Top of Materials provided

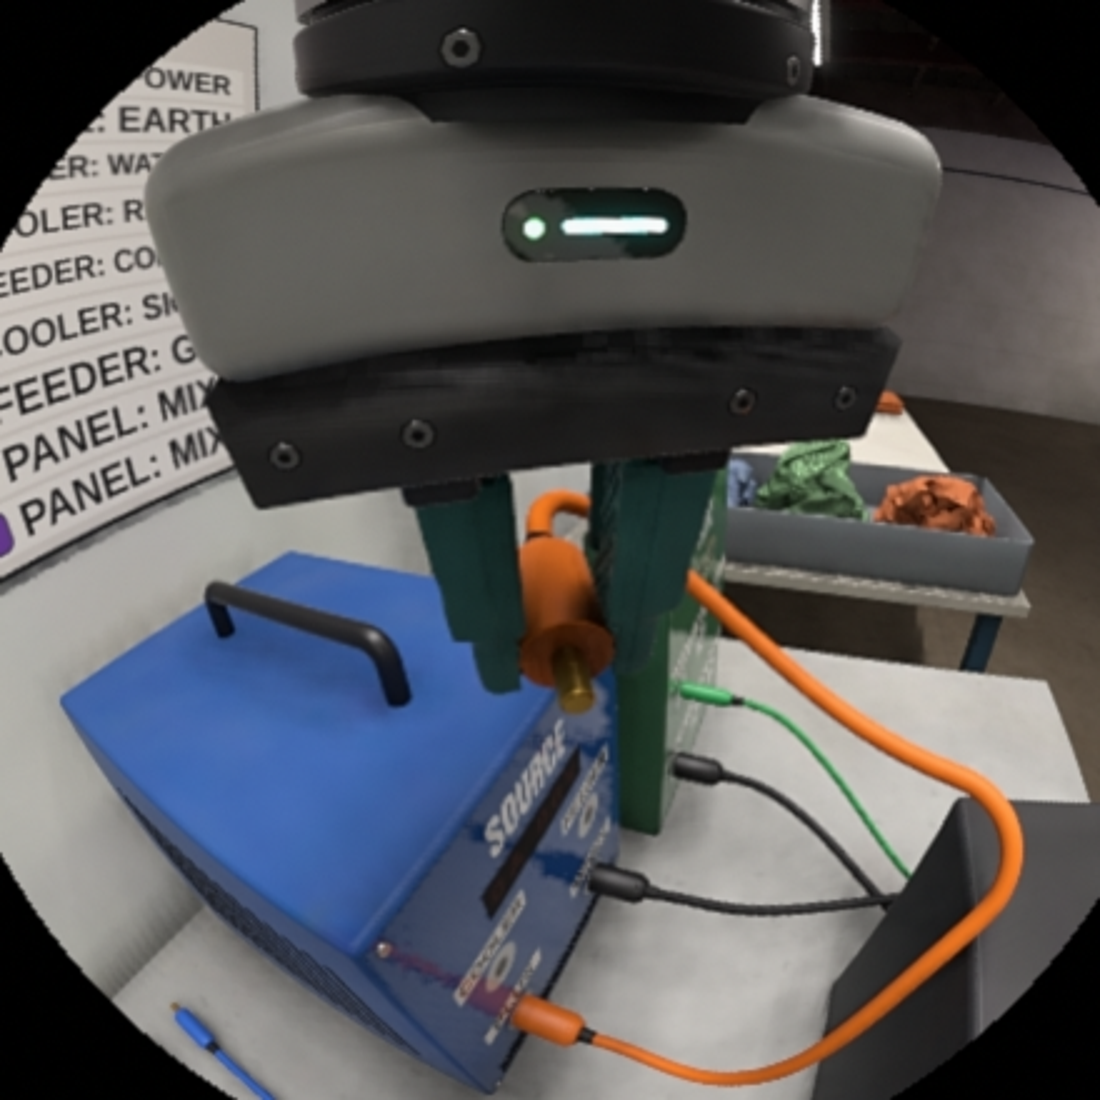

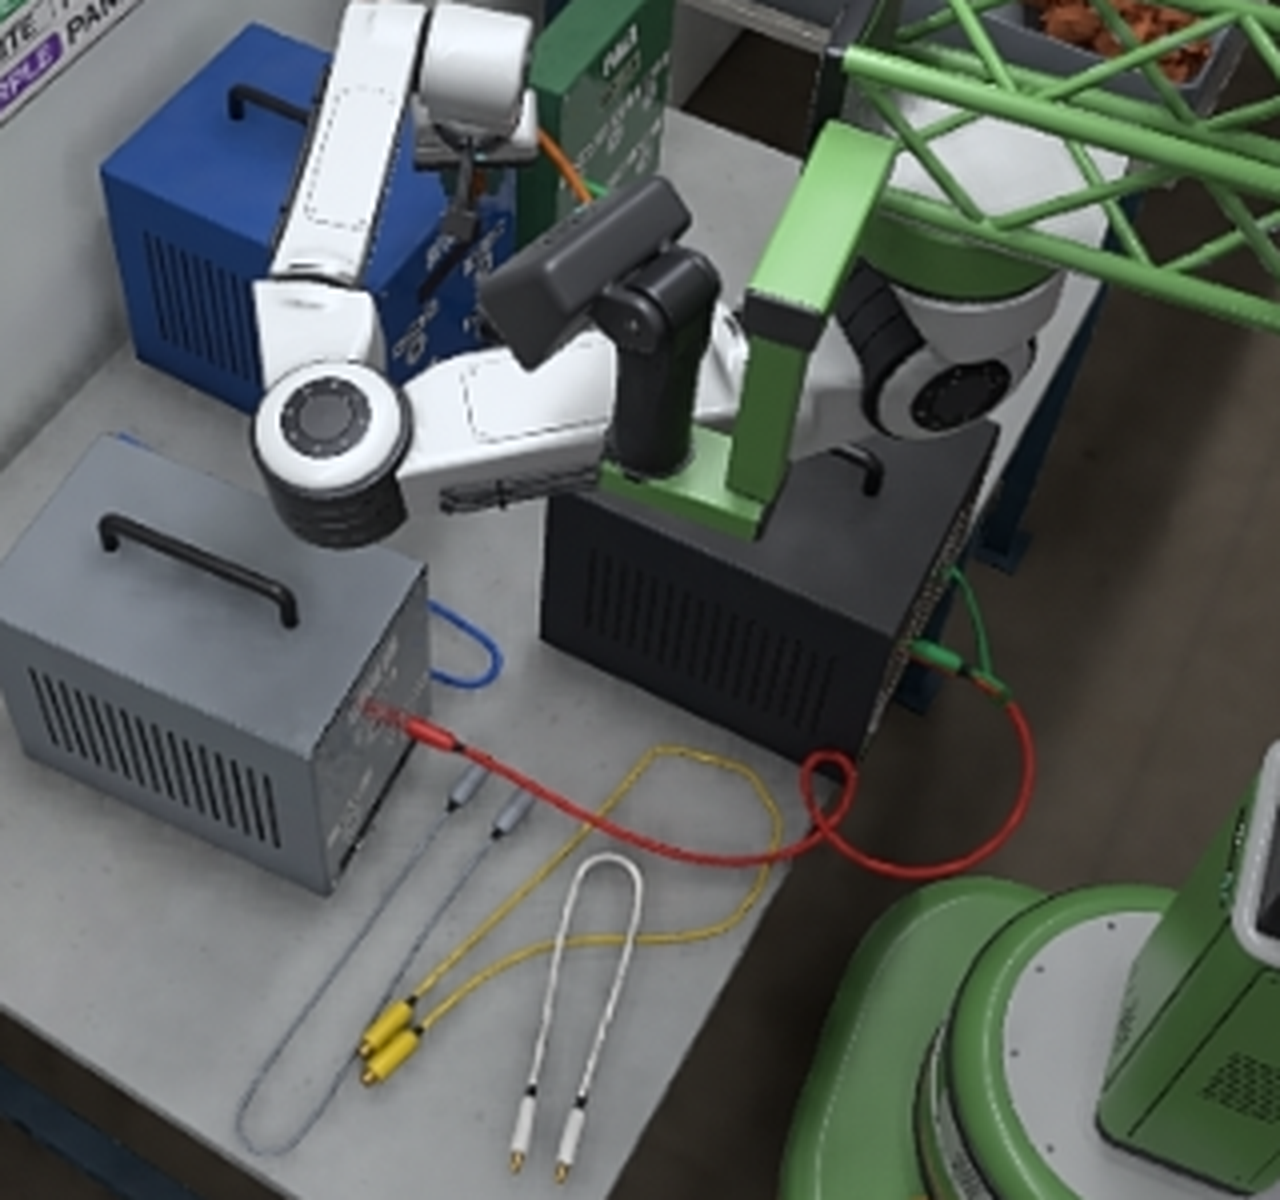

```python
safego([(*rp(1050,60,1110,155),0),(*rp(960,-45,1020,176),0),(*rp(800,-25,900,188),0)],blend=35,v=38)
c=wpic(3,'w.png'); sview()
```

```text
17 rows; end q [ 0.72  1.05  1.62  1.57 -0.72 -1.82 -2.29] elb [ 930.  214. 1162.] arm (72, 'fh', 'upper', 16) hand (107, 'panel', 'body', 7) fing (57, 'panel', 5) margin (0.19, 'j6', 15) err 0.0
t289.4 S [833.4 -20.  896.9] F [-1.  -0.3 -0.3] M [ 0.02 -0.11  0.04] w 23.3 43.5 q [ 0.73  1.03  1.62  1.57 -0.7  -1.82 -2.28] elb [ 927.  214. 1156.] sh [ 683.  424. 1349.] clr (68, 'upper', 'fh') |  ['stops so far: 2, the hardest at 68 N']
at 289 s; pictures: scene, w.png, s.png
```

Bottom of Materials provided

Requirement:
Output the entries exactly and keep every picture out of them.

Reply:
```python
safego([(*rp(1050,60,1110,155),0),(*rp(960,-45,1020,176),0),(*rp(800,-25,900,188),0)],blend=35,v=38)
c=wpic(3,'w.png'); sview()
```

```text
17 rows; end q [ 0.72  1.05  1.62  1.57 -0.72 -1.82 -2.29] elb [ 930.  214. 1162.] arm (72, 'fh', 'upper', 16) hand (107, 'panel', 'body', 7) fing (57, 'panel', 5) margin (0.19, 'j6', 15) err 0.0
t289.4 S [833.4 -20.  896.9] F [-1.  -0.3 -0.3] M [ 0.02 -0.11  0.04] w 23.3 43.5 q [ 0.73  1.03  1.62  1.57 -0.7  -1.82 -2.28] elb [ 927.  214. 1156.] sh [ 683.  424. 1349.] clr (68, 'upper', 'fh') |  ['stops so far: 2, the hardest at 68 N']
at 289 s; pictures: scene, w.png, s.png
```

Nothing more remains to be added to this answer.